Still, reformulation has limits. You can swap and optimize every supporting element but if your base ingredient can’t adapt, the system stalls. And in most Indian kitchens, the base ingredient is oil.
Oils determine reformulation:
Consumers may overlook it, but oil is more than just a cooking medium. It dictates everything from nutrient stability to texture, shelf life, and operational feasibility across India’s diverse climate and consumer bases.
Today’s reformulated oils aren’t merely about steering away from saturated fat. They’re precision-engineered to meet several critical demands: stability in 40 °C heat, reliable delivery of vitamins A and D, and rigorous limits on process contaminants like 3 MCPD and glycidyl esters as reported by National Library of Medicine and Menara Perkebunan journal, respectively.
These compounds, known to form during high-temperature refining, are now being intentionally minimized through refined-deodorization and blending processes. The outcome? Dramatically cleaner oil profiles with achieved upstream, not patched downstream.
These aren’t laboratory feats; they’re real-world breakthroughs powering mainstream products. In countless kitchens, consumers now enjoy snacks and staples where palm-oil-based blends deliver the necessary structural integrity and nutrient profile—without taste compromise or premium pricing.
The quiet shift matters:
Statista estimated India’s FMCG market at around $167 billion in 2023, and is expected to reach $615 billion by 2027, with health-oriented categories like fortified staples and functional foods rising, at a CAGR of approximately 6.10 per cent between 2025 and 2033. This isn’t a niche movement anymore; it’s structural transformation.
Delivering health on a scale isn’t just a matter of cleaner recipes. It requires a supply chain engineered for performance. Nearly 43 per cent of India’s palm oil supply comes from Indonesia.

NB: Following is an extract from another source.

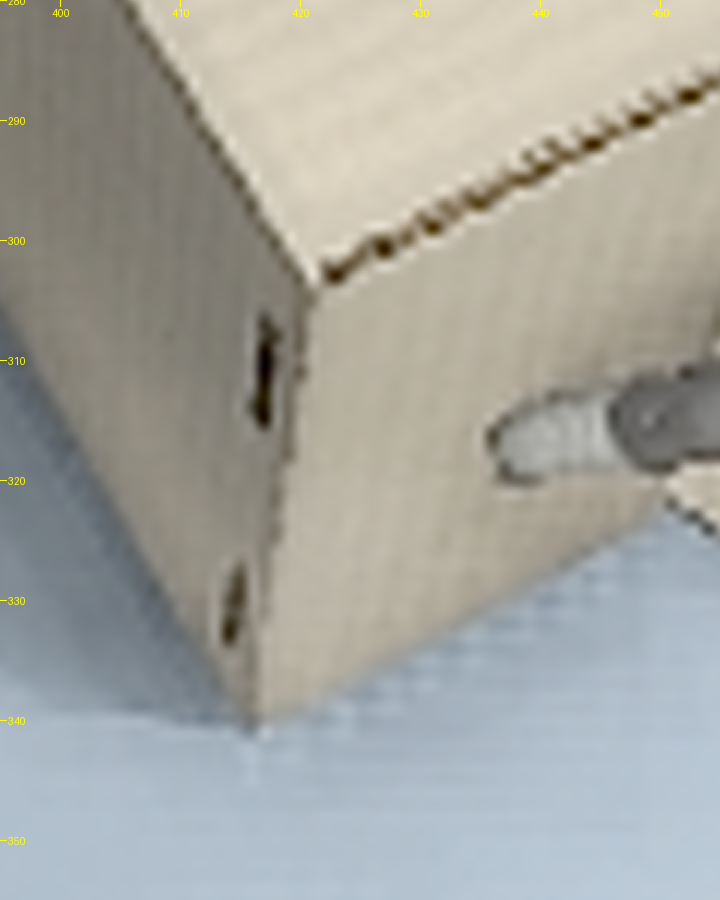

Early this year, the two nations renewed their collaboration through updated technical protocols focusing on quality assurance, traceability enhancements, and sustainable production frameworks for palm oil. This cooperation strengthens the backbone of health focused reformulation, ensuring foundational ingredients meet rising safety, nutritional, and sustainability standards.
This is helping India rebuild its food system from farm to fork. Products that look the same on the shelf today are the outcome of labs, logistics, and intergovernmental engineering working in sync and redefining what it means to deliver “better” at scale.
The change is quiet. But the impact won’t be.